В санатории В. И. настолько окреп, что по дороге домой дал концерты в Ковно 17 и в Риге 22 августа. Ковенские газеты объявили, что Качалов будет читать сцену из "Гамлета" -- "За коньячком" (!). В Риге его уговорили остаться еще на один вечер (оба раза он выступал в "Театре русской драмы"). В программе первого вечера -- отрывки из "Воскресения", из "Смерти Иоанна Грозного", монолог "Клейкие листочки" (из "Братьев Карамазовых"), стихи Маяковского и Есенина. В программе второго вечера -- "Эгмонт", "Гамлет", "Лес".
В 1948 году, в связи с 50-летием МХАТ, Ян Судрабкали, народный поэт Латвийской ССР, лауреат Сталинской премии, вспоминал о начале тридцатых годов: "В буржуазные времена в Латвии власть имущие всеми правдами и неправдами старались закрыть доступ к русскому искусству и русской литературе. Россия стала страной революции, и вот даже Лев Толстой в глазах латвийской реакции стал большевиком. Но и в те дни у нас гостил великий Качалов, и, слушая Шекспира, Пушкина, Толстого, мы думали о советской Москве и Художественном театре, строившем вместе с рабочими и крестьянами, учеными и писателями новую жизнь".
СНОВА "ВИШНЕВЫЙ САД"
21 сентября 1932 года в "Советском искусстве" были помещены воспоминания Качалова "В поисках Барона" (о работе над ролью в спектакле "На дне"), а 25-го, в связи с 40-летием литературной деятельности М. Горького, Москвин и Качалов выступили в торжественном спектакле.

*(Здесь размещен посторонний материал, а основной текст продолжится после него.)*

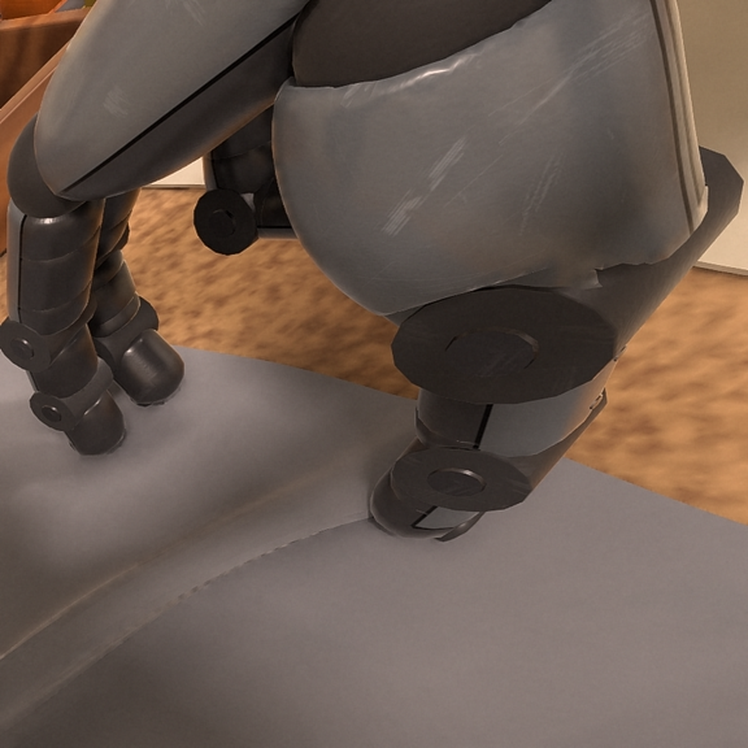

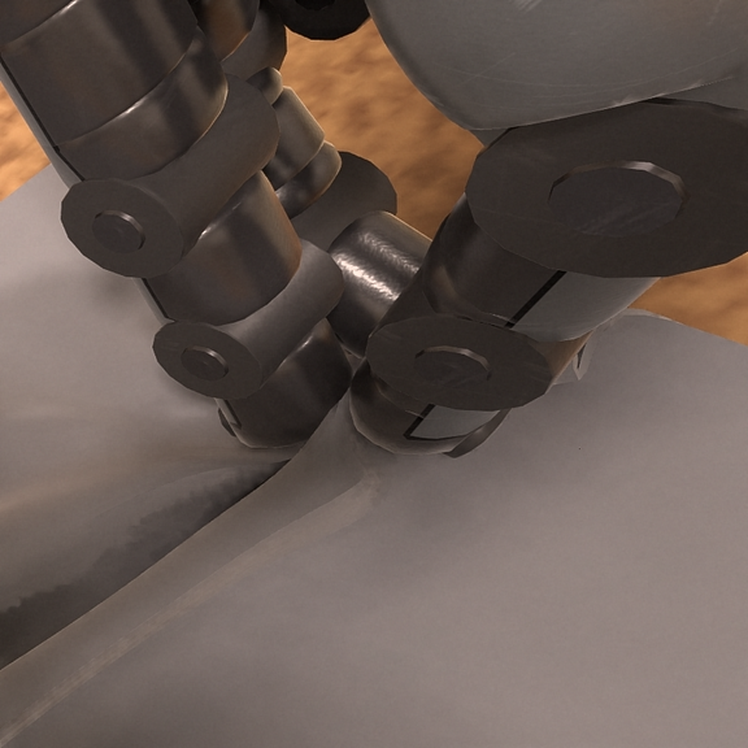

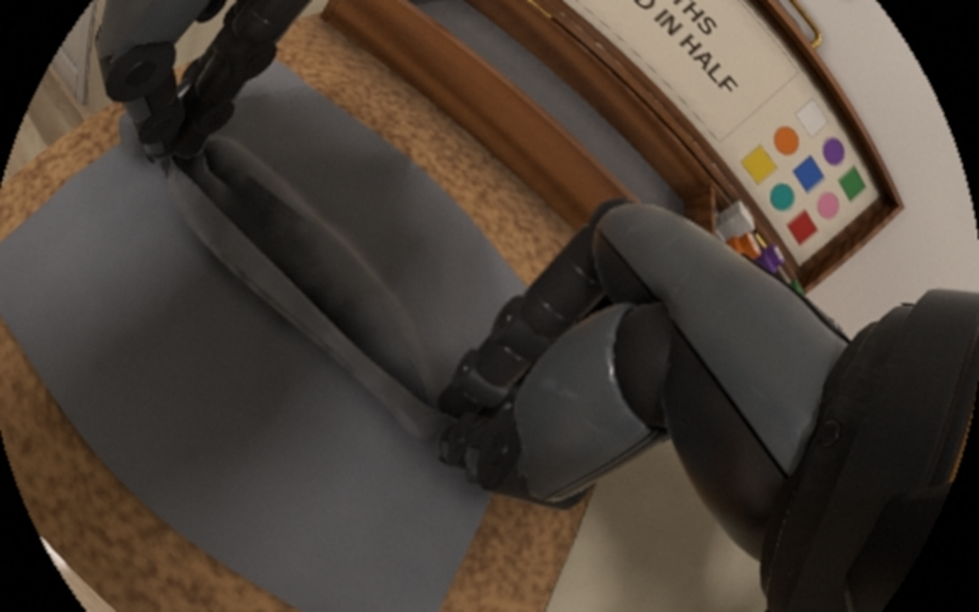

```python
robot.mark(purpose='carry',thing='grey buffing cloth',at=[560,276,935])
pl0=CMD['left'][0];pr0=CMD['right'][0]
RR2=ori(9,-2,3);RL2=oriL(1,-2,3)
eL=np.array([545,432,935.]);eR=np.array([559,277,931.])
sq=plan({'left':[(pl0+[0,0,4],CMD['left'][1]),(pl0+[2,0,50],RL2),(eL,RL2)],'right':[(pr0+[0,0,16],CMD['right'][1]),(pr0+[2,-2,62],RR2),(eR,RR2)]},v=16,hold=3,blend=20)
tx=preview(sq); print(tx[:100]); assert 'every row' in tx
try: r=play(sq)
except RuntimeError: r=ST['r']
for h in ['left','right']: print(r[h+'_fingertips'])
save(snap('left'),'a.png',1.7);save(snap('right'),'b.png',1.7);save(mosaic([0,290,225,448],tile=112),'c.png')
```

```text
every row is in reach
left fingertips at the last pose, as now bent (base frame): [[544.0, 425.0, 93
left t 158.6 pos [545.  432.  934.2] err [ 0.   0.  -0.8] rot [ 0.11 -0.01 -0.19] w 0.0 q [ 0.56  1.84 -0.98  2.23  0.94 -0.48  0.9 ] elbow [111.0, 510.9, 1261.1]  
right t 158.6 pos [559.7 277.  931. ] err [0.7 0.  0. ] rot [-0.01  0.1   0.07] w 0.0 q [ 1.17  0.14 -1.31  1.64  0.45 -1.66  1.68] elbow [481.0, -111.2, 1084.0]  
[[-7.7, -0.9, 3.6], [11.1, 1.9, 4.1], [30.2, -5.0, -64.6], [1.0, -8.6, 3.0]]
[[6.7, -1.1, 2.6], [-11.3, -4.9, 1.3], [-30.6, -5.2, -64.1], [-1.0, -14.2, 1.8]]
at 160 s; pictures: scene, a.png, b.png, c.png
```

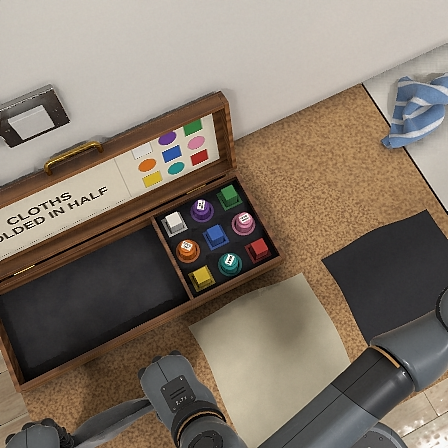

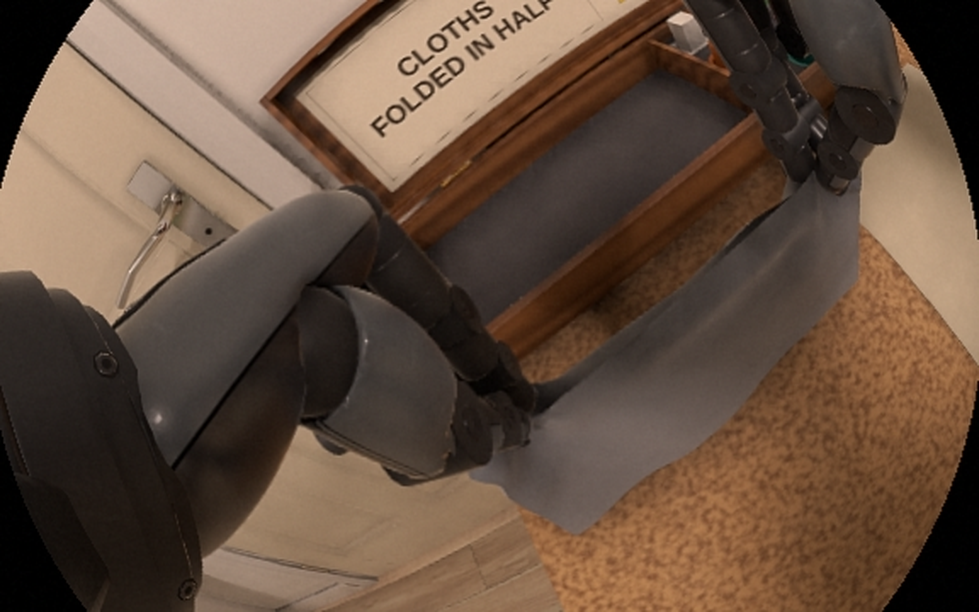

Постановлением правительства МХАТ был переименован в "МХАТ имени М. Горького". В "Советском искусстве" 3 октября среди откликов других театральных деятелей появился и взволнованный отклик Качалова.

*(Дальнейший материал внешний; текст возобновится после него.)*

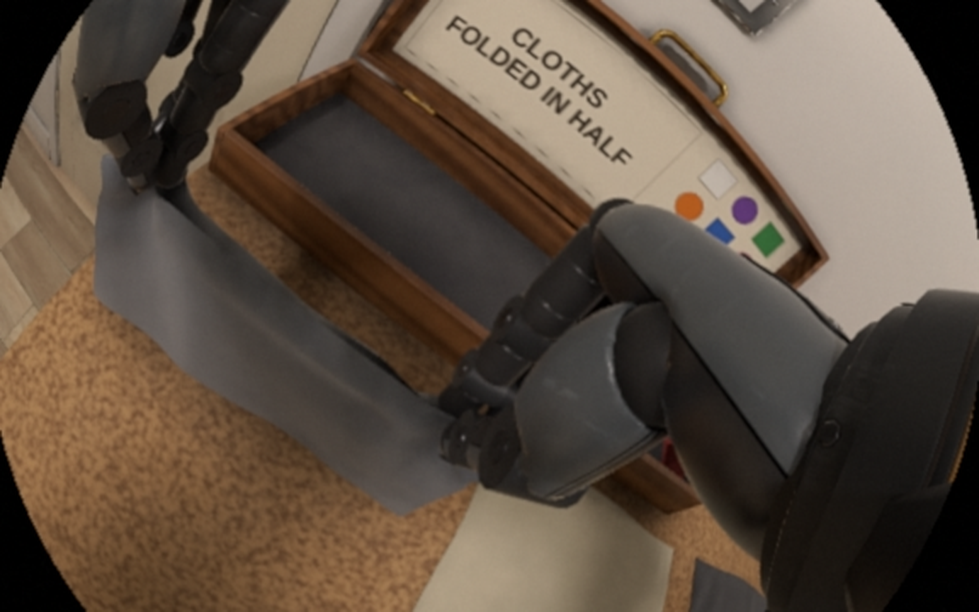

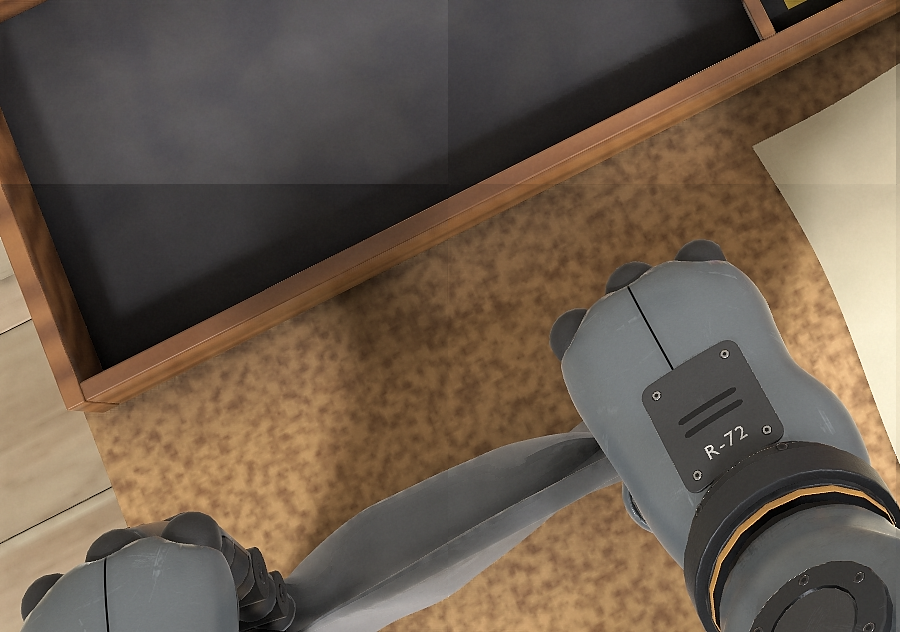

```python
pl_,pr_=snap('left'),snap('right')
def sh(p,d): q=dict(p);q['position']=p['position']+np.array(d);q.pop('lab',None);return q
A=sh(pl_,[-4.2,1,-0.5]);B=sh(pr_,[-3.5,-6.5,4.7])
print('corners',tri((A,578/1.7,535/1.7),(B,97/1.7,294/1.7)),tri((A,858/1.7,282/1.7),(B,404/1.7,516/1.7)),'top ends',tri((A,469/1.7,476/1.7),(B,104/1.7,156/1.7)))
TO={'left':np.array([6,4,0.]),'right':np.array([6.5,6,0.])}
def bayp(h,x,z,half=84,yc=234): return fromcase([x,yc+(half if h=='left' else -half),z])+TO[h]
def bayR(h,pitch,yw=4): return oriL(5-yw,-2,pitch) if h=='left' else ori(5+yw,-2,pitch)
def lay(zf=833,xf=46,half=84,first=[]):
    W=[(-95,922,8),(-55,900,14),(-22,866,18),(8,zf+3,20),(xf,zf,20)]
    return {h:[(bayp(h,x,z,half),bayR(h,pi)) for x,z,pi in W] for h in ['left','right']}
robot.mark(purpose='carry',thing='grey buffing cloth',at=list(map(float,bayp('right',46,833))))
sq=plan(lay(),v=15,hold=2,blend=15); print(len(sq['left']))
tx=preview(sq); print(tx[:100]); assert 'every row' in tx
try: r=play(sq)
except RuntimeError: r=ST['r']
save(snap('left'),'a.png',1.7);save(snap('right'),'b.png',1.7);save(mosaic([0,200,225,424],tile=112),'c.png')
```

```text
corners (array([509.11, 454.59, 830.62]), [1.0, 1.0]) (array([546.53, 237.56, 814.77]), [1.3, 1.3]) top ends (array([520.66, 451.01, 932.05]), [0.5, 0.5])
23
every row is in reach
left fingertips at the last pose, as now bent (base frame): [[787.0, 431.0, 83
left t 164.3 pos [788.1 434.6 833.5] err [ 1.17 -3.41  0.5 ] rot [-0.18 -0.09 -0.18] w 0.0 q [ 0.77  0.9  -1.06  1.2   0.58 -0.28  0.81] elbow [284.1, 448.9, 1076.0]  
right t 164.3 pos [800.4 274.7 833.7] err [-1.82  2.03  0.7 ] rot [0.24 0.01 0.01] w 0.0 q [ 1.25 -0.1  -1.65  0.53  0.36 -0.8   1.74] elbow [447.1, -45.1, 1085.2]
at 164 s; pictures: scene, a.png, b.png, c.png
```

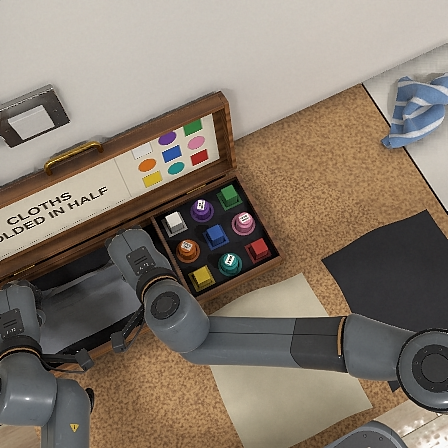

4 октября 1932 года Качалов впервые в Москве сыграл в "Вишневом саде" Гаева, заменив Станиславского. С тех пор эта роль прочно вошла в его репертуар. Роль Гаева была одним из эскизов, предварявших создание блистательно вылепленного образа Захара Бардина. Качалов заботливо отделывал детали роли. Он показывал этого опустившегося человека, этого "банковского служаку" из среды уходящего дворянства с легкой усмешкой, не скрывая от зрителя никчемности своего героя. Гаев -- Качалов непосредственно, по-детски откликался на впечатления, которые скользили по его сознанию ("А здесь пачулями пахнет!"), и зритель видел его растерянность, недоумевающие глаза потерявшего почву старого ребенка, подчас, однако, не забывающего, что надо держать себя по-барски, с достоинством. В эти минуты качаловский Гаев казался особенно жалким, вызывал у зрителя снисходительную иронию. Его неумение хоть на чем-нибудь сосредоточиться, органическую потребность скользить мыслью с предмета на предмет и задерживаться только на самом безответственном Качалов показывал с особым артистическим тактом во втором акте. Прислушиваясь к "еврейскому оркестру", звуки которого доносятся издали, Гаев дирижирует тростью и рукой. Неустойчивая поза, детские бездумные глаза, легкомысленные, наивные лирические интонации, крохотная, нелепая белая пикейная панамка на голове -- за всем этим зритель чувствовал мягкую иронию артиста: "Помнишь, четыре скрипки, флейта и контрабас". И тут же, в той же интонации: "Мне предлагают место в банке. Шесть тысяч в год". В третьем акте, в гениальной по лаконизму и насыщенности сцене приезда с торгов, качаловский Гаев казался воплощением класса, уходящего в прошлое. Наступает настоящая расплата, и на секунду просыпается и в Гаеве живая человеческая горечь. В четвертом акте болтун и "служака" Гаев прощается с домом, обреченным на слом. Стоя спиной или вполоборота к публике, он с действительной болью смотрит на следы снятых со стен портретов. Сдержанное, сдавленное рыдание и уход. Над этим последним "уходом" Гаева В. И. часто задумывался и менял мизансцену: то уходил просто вслед за Раневской, то приосанивался и для того, чтобы скрыть свое состояние от окружающих, уходя, громко откашливался и нарочито легкомысленно вертел тростью у себя за спиной. Так Качалов сохранял чеховскую тональность образа.